Retail giant Loblaws officially completed its acquisition of QHR Corp. this month. Through Loblaws’ wholly-owned subsidiary, Shoppers Drug Mart, the company agreed to purchase QHR for $3.10 in cash per share, for a total of $170 million, in August. QHR is expected to operate as a distinct business within the Shoppers Drug Mart division of Loblaws and remain headquartered in Kelowna. This acquisition comes after a record breaking quarter for QHR, who brought in $7.7 million in the last quarter of 2015. Interestingly, the acquisition illustrates how every company is becoming a software company.
Loblaws’ president Galen G. Weston (pictured) has shown a knack for predicting – and shaping – Canadians’ retail habits.
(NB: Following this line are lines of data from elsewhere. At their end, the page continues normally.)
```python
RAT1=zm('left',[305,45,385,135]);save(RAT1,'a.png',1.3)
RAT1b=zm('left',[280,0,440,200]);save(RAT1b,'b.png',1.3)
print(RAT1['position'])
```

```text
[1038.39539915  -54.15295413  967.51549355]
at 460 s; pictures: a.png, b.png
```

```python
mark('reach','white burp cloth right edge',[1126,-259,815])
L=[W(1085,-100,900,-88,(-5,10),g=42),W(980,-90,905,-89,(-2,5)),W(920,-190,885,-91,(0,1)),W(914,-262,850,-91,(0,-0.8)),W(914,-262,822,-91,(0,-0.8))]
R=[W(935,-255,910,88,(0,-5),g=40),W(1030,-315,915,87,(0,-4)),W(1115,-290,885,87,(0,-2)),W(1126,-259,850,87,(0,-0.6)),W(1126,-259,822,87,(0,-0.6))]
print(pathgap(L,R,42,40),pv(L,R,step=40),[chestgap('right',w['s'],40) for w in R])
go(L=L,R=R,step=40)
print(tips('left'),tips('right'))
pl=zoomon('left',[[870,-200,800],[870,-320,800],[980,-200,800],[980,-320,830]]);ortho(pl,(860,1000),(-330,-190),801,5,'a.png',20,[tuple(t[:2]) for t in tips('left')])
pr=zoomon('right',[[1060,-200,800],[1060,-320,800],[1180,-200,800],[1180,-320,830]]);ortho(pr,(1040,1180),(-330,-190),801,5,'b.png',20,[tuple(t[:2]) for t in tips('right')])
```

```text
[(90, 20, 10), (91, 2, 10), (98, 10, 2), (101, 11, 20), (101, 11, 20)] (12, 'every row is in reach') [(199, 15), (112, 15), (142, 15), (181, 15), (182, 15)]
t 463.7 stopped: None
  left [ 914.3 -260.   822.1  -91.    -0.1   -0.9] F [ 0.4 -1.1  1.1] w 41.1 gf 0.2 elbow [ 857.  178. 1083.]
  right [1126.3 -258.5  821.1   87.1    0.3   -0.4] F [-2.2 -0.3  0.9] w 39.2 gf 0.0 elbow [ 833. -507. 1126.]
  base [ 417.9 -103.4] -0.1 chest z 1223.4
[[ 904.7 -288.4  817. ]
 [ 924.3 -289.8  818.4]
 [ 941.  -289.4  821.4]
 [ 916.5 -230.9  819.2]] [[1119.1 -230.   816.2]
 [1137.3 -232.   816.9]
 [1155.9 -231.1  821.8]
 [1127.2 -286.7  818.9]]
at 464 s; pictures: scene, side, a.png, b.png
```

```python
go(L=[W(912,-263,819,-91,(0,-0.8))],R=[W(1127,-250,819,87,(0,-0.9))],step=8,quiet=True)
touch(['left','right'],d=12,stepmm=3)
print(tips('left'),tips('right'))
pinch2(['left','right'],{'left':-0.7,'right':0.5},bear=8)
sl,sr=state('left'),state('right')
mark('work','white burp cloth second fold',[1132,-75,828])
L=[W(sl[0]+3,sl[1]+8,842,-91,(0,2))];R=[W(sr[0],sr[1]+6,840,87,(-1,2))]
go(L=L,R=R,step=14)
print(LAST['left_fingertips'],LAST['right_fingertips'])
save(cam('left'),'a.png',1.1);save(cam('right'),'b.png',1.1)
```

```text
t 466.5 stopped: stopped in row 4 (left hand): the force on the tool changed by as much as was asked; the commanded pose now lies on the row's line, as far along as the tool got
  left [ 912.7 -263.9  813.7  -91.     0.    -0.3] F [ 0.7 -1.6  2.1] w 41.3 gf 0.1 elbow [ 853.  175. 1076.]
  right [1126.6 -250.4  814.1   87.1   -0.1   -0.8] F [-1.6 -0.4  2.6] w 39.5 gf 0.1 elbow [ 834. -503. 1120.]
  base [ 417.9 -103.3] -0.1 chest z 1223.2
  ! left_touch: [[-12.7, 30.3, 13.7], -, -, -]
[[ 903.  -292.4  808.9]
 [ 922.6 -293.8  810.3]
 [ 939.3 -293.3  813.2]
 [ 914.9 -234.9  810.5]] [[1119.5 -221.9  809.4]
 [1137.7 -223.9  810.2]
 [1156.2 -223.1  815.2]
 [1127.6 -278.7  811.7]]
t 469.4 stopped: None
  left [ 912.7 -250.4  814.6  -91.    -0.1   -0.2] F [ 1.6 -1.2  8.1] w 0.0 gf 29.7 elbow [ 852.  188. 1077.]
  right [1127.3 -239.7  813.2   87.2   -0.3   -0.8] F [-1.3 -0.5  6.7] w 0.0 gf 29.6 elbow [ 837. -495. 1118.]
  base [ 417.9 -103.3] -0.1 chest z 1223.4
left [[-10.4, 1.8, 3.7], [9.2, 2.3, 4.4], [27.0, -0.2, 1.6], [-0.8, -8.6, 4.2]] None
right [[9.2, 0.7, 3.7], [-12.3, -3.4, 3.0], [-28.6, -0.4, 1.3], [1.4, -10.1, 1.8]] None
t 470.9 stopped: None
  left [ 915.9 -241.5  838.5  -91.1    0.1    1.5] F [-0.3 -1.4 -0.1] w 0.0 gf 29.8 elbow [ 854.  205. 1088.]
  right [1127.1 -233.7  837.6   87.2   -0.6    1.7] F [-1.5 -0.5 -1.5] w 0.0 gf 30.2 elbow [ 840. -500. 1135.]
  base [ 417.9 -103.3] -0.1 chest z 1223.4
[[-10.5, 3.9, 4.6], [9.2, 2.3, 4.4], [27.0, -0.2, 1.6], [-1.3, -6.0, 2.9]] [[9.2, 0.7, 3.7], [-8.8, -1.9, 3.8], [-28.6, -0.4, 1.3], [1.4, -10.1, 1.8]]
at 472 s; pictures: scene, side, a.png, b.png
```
Judged against the company’s $12-billion acquisition of Shoppers Drug Mart in 2014, this year’s $170 million QHR deal seems puny. But set aside the price tag; this purchase marks the path executive chairman and president Galen G. Weston has set for his grocery empire. Over the decade that he has led the company, he has maintained a commitment to long-term strategy while capitalizing on technological shifts.
Weston has been clear on his company’s opportunity. When the Shoppers deal was announced, he said “a vision that combined health, wellness and nutrition” was Loblaws’ best option for long-term growth. He contends that the grocery store of the future needs to offer a better life, not just better food. For instance, Loblaws has removed artificial flavours from many store-brand products, reflecting consumer tastes for less-processed foods. Shoppers under 35, in particular, will pay more for such offerings, according to a Nielsen survey.
This broad wellness mandate allows Loblaws to cater to the healthy lifestyles of younger consumers while addressing the health concerns of older ones. As baby boomers age, the demand for prescription drugs will inevitably rise; Shoppers Drug Mart saw a 4% increase in prescriptions dispensed in 2015 alone. Meanwhile, the sale of Loblaws products through the drug chain hiked Shoppers’ non-pharmacy sales by 5% last year. Overall, Loblaws has seen growth in its revenue, profits and share price. Sitting at roughly $45 when the Shoppers deal was announced, the company’s stock is now closer to $70.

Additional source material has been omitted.